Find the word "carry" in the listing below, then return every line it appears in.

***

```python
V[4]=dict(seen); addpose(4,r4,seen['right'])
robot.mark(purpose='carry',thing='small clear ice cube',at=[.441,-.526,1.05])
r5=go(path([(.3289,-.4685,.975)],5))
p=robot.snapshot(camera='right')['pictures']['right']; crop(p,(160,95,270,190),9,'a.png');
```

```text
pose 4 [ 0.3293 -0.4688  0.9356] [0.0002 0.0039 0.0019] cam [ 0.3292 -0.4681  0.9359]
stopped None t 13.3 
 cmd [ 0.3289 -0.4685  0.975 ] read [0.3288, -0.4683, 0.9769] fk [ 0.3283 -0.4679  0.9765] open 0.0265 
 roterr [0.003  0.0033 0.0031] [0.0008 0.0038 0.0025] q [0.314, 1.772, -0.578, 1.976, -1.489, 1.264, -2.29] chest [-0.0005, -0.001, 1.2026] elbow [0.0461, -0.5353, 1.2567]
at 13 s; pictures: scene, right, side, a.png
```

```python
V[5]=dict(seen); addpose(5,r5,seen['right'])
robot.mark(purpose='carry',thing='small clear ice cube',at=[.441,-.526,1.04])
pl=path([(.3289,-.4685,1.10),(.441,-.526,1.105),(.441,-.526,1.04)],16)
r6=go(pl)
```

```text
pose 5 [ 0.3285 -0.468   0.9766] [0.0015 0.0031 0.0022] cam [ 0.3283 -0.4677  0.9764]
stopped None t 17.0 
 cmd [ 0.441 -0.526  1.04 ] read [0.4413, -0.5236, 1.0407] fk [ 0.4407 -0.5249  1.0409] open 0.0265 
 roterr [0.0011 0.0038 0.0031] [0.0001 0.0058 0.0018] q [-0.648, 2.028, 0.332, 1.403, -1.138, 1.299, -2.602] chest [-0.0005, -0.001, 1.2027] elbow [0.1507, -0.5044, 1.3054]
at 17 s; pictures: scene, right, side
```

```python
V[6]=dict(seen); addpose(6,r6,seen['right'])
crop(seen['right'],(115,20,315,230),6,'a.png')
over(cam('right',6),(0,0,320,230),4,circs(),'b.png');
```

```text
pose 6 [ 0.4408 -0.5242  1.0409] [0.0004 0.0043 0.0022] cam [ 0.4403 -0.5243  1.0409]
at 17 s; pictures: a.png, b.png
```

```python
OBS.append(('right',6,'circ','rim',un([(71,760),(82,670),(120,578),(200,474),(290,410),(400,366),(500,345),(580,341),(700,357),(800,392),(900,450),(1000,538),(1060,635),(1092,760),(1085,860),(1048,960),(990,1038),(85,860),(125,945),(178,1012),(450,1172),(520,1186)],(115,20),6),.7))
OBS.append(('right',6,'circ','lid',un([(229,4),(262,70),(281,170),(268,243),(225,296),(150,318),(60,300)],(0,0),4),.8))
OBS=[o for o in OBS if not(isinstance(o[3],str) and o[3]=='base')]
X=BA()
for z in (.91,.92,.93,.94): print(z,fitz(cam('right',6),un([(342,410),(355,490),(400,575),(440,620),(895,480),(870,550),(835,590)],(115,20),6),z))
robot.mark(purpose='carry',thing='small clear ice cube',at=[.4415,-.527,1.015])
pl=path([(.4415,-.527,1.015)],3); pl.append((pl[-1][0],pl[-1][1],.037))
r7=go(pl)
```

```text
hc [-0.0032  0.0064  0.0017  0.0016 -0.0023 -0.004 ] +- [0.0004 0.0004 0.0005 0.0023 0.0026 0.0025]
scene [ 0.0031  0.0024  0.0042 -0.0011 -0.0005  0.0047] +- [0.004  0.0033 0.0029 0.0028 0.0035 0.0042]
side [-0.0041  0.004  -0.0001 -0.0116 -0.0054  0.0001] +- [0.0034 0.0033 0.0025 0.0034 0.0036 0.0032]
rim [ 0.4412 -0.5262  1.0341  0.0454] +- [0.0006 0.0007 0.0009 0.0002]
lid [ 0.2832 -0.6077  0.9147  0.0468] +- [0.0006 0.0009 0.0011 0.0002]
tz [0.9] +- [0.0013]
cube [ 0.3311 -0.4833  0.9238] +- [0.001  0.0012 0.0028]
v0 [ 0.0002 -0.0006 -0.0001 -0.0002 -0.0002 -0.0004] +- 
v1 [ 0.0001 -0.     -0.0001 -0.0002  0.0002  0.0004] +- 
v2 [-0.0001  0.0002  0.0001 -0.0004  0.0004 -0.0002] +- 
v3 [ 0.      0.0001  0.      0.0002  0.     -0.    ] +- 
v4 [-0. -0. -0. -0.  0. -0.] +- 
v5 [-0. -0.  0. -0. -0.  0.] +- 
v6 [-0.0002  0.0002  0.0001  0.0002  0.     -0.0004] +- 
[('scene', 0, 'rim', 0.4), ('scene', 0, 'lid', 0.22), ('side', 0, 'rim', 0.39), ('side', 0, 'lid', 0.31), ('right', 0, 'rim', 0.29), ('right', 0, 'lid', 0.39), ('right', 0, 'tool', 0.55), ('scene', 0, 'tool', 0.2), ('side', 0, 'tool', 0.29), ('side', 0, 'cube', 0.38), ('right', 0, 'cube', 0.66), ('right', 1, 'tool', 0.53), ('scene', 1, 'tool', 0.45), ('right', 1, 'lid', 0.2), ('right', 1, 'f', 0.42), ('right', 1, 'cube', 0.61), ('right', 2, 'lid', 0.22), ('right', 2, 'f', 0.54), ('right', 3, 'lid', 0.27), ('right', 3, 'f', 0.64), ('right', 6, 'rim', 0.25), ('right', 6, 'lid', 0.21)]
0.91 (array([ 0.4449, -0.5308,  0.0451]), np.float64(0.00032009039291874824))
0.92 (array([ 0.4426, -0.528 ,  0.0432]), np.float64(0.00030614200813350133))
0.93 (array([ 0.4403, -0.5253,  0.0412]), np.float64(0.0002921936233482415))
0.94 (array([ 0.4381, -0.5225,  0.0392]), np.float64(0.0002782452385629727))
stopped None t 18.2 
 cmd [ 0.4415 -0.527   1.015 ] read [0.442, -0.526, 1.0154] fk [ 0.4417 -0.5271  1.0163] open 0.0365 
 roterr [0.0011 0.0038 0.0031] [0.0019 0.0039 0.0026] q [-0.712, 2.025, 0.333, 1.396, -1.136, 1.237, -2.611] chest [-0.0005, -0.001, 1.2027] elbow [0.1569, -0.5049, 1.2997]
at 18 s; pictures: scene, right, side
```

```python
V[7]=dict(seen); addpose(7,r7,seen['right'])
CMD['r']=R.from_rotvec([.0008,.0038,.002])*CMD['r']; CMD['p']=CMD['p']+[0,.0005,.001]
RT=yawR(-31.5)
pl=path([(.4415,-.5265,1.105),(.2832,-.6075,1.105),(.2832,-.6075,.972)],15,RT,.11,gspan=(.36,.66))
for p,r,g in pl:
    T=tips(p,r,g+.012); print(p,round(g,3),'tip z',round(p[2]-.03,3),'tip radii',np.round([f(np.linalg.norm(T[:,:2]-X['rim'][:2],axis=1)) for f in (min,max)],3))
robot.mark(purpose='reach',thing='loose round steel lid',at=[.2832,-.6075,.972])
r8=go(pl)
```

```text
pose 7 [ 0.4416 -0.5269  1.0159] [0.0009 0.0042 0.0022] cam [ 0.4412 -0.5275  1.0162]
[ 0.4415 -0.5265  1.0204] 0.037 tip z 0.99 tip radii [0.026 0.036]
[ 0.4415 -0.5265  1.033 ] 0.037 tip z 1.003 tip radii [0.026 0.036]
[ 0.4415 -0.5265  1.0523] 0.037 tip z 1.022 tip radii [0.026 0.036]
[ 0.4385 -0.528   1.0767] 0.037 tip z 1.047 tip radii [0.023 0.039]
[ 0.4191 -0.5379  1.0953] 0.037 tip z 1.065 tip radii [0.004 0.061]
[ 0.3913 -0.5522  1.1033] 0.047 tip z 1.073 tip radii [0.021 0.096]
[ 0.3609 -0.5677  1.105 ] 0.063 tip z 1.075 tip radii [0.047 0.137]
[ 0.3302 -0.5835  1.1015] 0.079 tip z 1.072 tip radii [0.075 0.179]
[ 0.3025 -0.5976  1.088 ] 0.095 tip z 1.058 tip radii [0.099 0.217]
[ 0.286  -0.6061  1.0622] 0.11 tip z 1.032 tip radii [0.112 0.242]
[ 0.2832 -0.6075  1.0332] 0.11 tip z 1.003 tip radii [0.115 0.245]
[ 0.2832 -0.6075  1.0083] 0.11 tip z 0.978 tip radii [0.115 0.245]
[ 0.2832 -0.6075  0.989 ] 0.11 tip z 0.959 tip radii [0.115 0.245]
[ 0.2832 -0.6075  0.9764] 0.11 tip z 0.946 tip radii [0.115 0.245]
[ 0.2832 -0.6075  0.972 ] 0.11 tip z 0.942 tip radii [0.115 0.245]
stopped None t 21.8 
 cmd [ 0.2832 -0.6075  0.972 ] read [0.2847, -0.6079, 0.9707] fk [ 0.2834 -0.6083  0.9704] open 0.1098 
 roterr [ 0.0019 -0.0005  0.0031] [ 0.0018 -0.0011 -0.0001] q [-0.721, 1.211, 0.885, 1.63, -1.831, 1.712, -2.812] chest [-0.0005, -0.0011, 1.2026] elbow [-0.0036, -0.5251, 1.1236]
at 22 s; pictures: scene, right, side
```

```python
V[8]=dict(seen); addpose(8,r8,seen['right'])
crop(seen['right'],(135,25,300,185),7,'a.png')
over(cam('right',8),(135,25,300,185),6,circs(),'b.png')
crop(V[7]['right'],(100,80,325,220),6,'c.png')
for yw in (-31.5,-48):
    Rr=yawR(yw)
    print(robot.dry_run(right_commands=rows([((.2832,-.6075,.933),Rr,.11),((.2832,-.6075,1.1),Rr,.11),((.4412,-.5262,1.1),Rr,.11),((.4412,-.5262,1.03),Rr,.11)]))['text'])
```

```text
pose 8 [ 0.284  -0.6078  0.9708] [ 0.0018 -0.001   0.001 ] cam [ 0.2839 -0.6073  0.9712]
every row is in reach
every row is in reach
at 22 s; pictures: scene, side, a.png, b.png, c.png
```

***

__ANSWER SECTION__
robot.mark(purpose='carry',thing='small clear ice cube',at=[.441,-.526,1.05])
robot.mark(purpose='carry',thing='small clear ice cube',at=[.441,-.526,1.04])
robot.mark(purpose='carry',thing='small clear ice cube',at=[.4415,-.527,1.015])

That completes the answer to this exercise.